On April 29th the New York Times posted a nominally data driven article on school districts, test scores, and socioeconomic status. Though it contained some useful data, the analysis was terribly misleading and it excluded a tremendous amount of pertinent information. Many progressives took the article as proof that the system is “rigged”.
The NYTimes did not help matters by conflating the measures of socioeconomic status (SES) with income. Although every one of their plots used a composite SES measure on the x-axis, the article itself and various annotations give a strong impression that money/income/wealth are the primary drivers of this:
The words income, economic, wealth, money, rich, poor, and other related words were littered liberally throughout the article. Not a single mention was made of other predictors or even of the composition of the SES index they used, save for an easy to miss footnote at the end of the article.
The SES measure they used was defined in the SEDA archive as:
the first principal component factor score of the following measures: median income, percent with a bachelor’s degree or higher, poverty rate, SNAP rate, single mother headed household rate, and unemployment rate
[emphasis mine]
These non-economic dimensions actually exert significant influence on the correlations, are not directly tied to income/wealth/etc, and show marked racial/ethnic differences even at the same income level (e.g., single motherhood rates are much higher in the black community at any given level of income)

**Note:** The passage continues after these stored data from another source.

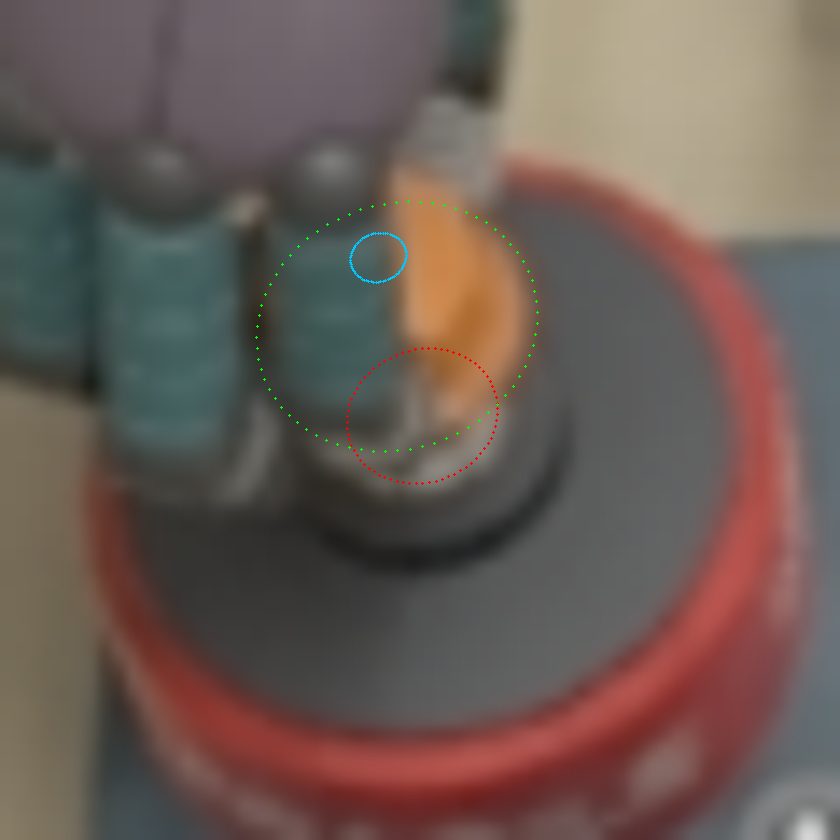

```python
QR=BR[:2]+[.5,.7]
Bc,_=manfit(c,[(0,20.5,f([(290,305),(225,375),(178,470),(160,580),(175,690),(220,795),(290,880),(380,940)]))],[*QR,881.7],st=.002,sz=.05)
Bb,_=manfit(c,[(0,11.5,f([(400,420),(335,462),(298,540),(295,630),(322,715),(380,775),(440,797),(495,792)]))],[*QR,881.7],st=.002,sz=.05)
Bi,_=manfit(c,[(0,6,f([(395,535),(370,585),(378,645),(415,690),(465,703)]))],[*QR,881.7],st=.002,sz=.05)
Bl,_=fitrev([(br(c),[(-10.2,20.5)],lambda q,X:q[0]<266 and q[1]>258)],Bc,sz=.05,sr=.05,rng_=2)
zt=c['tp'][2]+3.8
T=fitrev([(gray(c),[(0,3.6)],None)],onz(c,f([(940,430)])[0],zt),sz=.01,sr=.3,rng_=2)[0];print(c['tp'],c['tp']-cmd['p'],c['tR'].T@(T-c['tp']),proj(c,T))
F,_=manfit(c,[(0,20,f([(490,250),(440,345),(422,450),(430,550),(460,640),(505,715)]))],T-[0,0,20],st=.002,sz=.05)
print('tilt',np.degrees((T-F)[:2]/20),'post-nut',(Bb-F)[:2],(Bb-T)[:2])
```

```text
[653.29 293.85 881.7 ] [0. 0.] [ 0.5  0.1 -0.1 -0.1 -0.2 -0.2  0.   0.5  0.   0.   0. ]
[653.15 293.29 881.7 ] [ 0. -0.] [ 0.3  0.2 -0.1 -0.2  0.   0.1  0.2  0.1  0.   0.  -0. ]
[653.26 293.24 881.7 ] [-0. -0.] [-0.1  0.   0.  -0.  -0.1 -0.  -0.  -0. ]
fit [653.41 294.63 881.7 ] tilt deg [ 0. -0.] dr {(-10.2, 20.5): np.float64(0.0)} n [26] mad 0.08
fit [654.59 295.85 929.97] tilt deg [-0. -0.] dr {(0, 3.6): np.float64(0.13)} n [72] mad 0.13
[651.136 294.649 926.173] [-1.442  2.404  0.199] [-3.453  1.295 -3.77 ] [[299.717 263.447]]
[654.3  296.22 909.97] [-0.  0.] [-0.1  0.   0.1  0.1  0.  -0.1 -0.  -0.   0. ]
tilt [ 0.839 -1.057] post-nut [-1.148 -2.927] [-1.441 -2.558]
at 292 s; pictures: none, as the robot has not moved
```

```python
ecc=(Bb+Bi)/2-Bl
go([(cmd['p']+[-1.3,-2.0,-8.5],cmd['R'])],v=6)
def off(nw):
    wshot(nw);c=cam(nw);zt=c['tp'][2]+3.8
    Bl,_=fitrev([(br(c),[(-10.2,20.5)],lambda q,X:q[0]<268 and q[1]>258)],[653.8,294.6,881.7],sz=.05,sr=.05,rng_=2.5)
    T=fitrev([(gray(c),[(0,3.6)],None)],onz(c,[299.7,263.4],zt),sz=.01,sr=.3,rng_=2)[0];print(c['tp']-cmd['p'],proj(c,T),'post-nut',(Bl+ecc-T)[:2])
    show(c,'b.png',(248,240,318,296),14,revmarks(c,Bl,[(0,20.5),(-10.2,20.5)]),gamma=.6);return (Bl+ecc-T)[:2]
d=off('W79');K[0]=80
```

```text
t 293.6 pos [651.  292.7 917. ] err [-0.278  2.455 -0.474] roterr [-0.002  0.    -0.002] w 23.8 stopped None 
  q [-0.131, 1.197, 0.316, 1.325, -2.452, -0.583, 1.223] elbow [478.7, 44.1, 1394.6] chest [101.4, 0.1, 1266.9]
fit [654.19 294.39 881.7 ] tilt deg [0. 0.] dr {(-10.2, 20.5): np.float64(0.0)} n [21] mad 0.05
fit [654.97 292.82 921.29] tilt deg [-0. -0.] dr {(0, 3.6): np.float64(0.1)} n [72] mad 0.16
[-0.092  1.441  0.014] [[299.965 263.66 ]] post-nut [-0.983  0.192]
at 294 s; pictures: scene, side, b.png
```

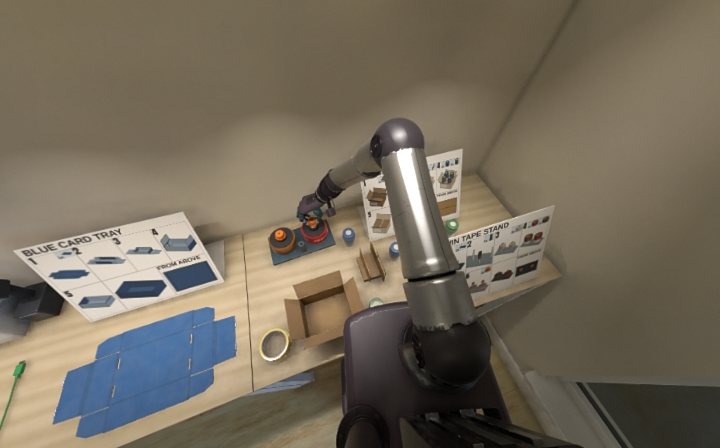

Rather than focus too much on what is wrong with this specific article (this sort of article is practically a genre unto itself these days), I will instead systematically address misperceptions here and attempt to shed more light on the nature and underlying causes of these patterns. I will argue that (1) these gaps are mostly genetic (2) they generally have little to do with systematic differences in parental economics (3) they have even less to do with the school systems themselves (4) these patterns are not unique to the US.
I will use some data from the Stanford Education Data Archive (SEDA), the same used by the NYTimes article, to help make some of my points but, unlike some of my other blog posts, I will try to cover each point in just enough depth to convey the gist of it (linking out for more in-depth analysis for those that are interested in the particular point). I will also bring together good deal of supporting evidence that is buried in different academic articles, government databases, think-tank research, and so on.